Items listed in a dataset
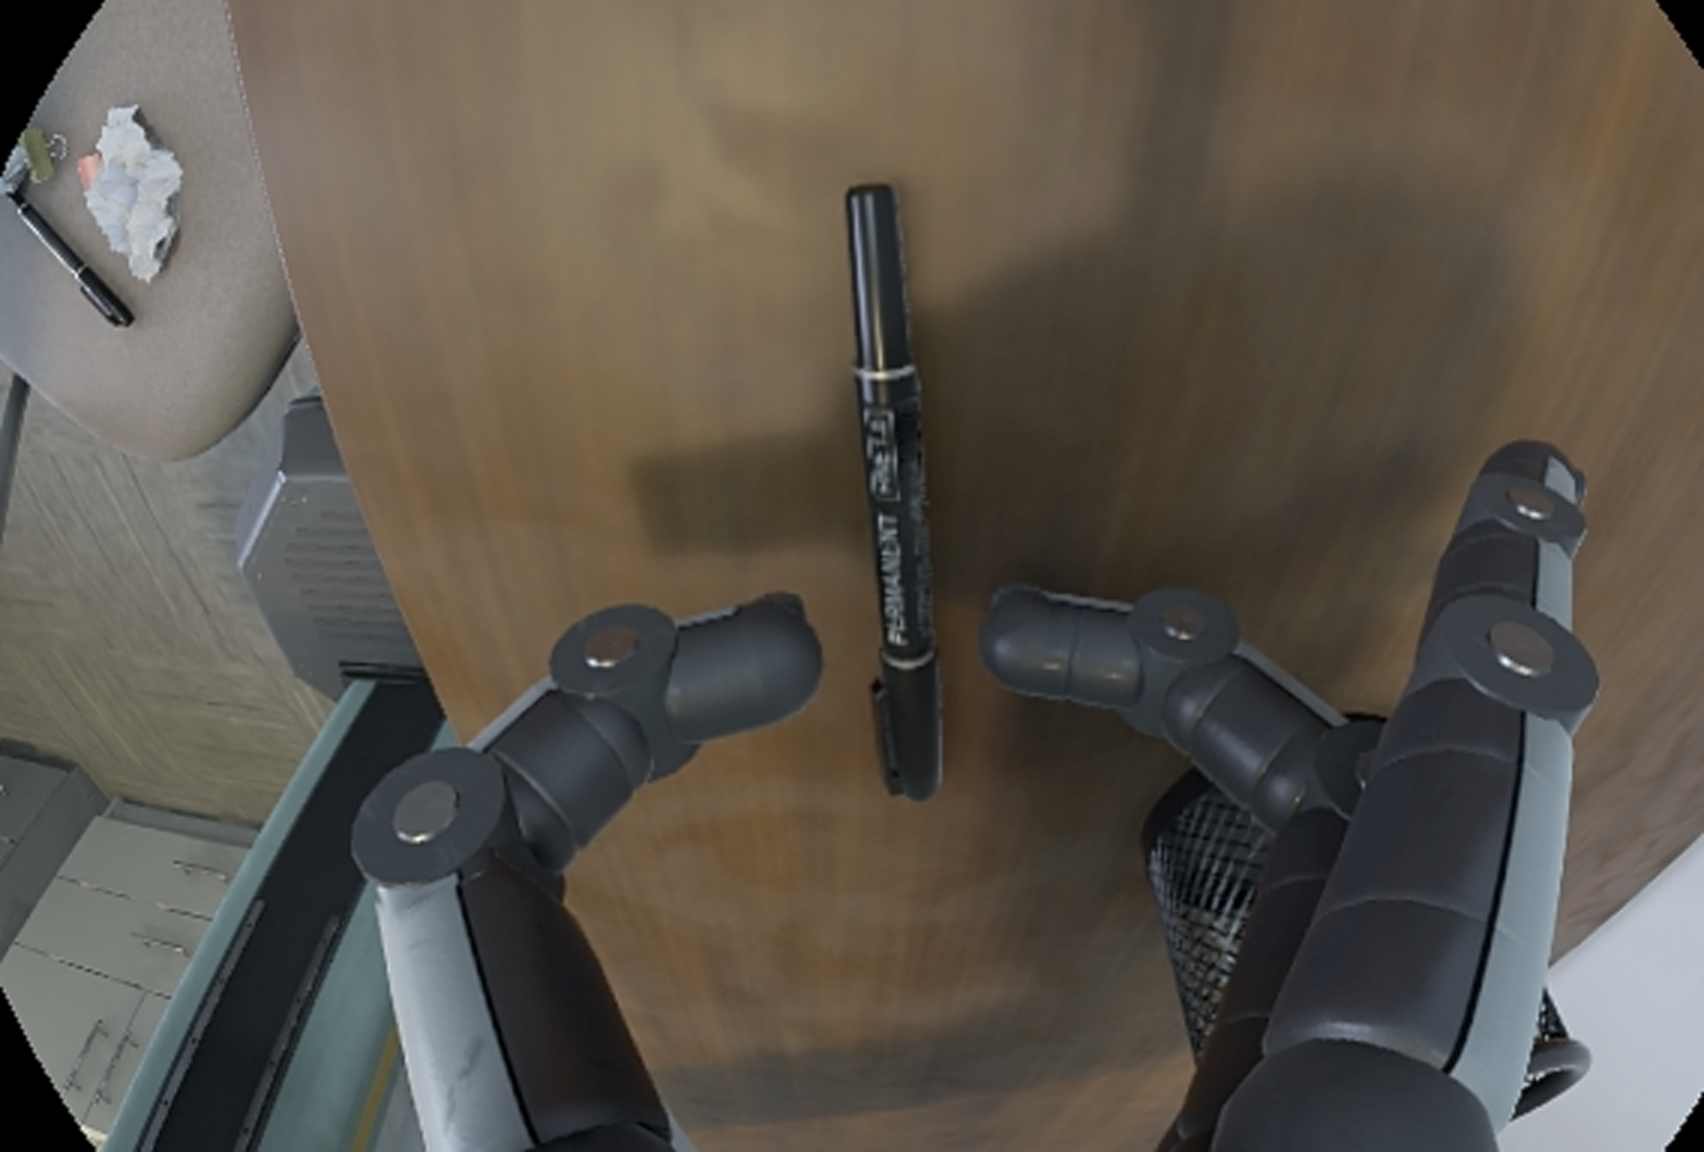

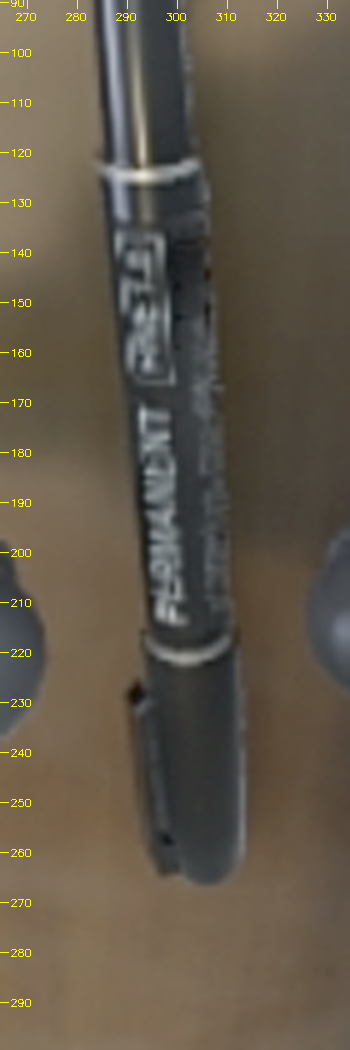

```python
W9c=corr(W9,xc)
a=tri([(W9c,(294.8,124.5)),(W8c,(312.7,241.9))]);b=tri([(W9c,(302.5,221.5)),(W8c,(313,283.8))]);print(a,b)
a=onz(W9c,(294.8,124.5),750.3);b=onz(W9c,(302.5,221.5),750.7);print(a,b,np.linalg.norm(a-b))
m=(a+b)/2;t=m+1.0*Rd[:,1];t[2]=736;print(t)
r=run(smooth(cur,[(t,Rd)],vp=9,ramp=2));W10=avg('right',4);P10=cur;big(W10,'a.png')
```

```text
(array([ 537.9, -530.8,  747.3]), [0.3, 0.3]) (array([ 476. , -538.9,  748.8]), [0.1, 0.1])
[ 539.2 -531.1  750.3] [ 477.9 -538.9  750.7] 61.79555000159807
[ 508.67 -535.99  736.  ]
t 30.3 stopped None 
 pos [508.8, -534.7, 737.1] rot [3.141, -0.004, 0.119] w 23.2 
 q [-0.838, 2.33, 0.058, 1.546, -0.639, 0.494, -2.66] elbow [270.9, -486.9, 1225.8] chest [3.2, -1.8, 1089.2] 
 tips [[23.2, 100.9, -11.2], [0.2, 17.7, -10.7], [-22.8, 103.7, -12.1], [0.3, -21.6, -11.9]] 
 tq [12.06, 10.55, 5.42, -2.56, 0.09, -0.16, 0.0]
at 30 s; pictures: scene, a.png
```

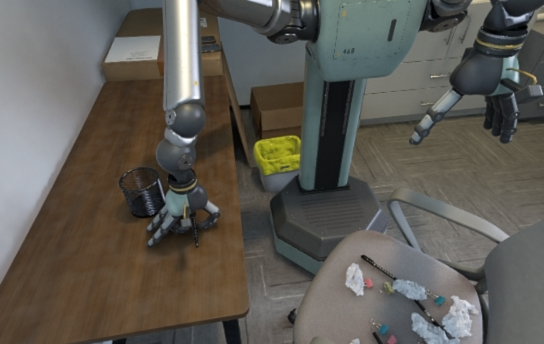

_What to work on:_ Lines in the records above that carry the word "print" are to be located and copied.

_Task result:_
a=tri([(W9c,(294.8,124.5)),(W8c,(312.7,241.9))]);b=tri([(W9c,(302.5,221.5)),(W8c,(313,283.8))]);print(a,b)
a=onz(W9c,(294.8,124.5),750.3);b=onz(W9c,(302.5,221.5),750.7);print(a,b,np.linalg.norm(a-b))
m=(a+b)/2;t=m+1.0*Rd[:,1];t[2]=736;print(t)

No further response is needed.